An immersed tunnel is planned for the Fehmarn Belt. At 17.6 km (10.9 mi), it will be the longest ever constructed, surpassing the current largest immersed tube tunnel, which spans 6.75 km (4.19 mi) across the Pearl River Estuary in China as part of the Hong Kong–Zhuhai–Macau Bridge. On 30 November 2010, Denmark's Femern A/S project manager announced it had selected immersed tunnel design submitted by the Ramboll, Arup, and TEC consortium. According to the senior project managers, as well as being the world's longest immersed tunnel, it will be the "world's longest combined road and rail tunnel; the world's longest under water tunnel for road; the deepest immersed tunnel with road and rail traffic; and the second deepest concrete immersed tunnel." The size of the project is about five times the tunnel part of the Øresund Link between Denmark and Sweden, currently the "longest immersed concrete tunnel."

The deepest section of the Fehmarn Belt Trench is 35 m and the tunnel sections will be about 10 m high, thus, the dredging barges will need to be capable of reaching depths of over 45 m. Dredging will produce a trench some 40–50 m wide and 12–15 m deep. These parameters give a total of some 20000000 m3 of soil to be dredged. Conventional dredging equipment can reach only a depth of about 25 m.

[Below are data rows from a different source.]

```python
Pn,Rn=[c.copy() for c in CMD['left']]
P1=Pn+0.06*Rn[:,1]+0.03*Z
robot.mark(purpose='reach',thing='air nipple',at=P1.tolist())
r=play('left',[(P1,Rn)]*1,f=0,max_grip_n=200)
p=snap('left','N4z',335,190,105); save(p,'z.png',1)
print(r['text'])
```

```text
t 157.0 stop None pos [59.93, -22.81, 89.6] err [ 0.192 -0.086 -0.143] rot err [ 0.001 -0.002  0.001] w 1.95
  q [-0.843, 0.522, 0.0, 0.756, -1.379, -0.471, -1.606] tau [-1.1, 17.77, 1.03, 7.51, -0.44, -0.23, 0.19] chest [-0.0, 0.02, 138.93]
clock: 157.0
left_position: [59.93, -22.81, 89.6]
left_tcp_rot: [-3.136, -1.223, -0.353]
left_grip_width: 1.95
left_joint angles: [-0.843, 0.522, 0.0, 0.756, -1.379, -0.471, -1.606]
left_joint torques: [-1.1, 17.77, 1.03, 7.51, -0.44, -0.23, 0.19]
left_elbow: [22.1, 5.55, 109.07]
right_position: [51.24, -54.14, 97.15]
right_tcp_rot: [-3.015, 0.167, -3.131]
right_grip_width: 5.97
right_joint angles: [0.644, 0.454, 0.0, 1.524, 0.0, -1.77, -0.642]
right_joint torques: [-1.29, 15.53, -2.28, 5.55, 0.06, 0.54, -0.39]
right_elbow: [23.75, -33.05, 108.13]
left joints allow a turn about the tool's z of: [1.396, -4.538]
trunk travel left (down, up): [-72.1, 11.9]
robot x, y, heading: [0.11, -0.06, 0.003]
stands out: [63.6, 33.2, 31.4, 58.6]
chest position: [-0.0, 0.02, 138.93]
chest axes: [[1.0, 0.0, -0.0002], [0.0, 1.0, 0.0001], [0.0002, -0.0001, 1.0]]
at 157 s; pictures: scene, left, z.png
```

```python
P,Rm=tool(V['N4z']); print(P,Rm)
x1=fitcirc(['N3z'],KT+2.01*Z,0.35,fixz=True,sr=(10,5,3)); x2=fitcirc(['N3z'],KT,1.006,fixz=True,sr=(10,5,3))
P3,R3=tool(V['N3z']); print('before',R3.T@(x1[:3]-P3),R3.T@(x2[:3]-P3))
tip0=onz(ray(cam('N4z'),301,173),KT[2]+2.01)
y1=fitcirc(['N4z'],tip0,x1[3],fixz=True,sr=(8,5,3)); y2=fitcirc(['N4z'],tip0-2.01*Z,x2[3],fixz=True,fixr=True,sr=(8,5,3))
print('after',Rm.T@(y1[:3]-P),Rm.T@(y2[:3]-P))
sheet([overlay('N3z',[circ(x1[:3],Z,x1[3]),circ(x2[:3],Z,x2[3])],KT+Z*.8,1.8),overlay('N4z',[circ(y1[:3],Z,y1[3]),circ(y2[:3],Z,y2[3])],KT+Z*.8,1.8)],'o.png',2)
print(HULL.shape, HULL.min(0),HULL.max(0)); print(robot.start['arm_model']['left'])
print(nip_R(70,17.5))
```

To excavate the middle portion of the Fehmarn trench, deeper than 25 m below the water's surface, will likely require grab dredgers and trailing suction hopper dredgers.

The proposed tunnel would be 17.6 km long, 40 m deep below the surface of the sea and would carry a double-track railway. Arguments brought forward in favour of a tunnel include its starkly reduced environmental impact, its independence from weather conditions, as crosswinds can have considerable impact on trucks and trailers, especially on a north–south bridge. A bored tunnel was deemed too expensive.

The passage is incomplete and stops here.